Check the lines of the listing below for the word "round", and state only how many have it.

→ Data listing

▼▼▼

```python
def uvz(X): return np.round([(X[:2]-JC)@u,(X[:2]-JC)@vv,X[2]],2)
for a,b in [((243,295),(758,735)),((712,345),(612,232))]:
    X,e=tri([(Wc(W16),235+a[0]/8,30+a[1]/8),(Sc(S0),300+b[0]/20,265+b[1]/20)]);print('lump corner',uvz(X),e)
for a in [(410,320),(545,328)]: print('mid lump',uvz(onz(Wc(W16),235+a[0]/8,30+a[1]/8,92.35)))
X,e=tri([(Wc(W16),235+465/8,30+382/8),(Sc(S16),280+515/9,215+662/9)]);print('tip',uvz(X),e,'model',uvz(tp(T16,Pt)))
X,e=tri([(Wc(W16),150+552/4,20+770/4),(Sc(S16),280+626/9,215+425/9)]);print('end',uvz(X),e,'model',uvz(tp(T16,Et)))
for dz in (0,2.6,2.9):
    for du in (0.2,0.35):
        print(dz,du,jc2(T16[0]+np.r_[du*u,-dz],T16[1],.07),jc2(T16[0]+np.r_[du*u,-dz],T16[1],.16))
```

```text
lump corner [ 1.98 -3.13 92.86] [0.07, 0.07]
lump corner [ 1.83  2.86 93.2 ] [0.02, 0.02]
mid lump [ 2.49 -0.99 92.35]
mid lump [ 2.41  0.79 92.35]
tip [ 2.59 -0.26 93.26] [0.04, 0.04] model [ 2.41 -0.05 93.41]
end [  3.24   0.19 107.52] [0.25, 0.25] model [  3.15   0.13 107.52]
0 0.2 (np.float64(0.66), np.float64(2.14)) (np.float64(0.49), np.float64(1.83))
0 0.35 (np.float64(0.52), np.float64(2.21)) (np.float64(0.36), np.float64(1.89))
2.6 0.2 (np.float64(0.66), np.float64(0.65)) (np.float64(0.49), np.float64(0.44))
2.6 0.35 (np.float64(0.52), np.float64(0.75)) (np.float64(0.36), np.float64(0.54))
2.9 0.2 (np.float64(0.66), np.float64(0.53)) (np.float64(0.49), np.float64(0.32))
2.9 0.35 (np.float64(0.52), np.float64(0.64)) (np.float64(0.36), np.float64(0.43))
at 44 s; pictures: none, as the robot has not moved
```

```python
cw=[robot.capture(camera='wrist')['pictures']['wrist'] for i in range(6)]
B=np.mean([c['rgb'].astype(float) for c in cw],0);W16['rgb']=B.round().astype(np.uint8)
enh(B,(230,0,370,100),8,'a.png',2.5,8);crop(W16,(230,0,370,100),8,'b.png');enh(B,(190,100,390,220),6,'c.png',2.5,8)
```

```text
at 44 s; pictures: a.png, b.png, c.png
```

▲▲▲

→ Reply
2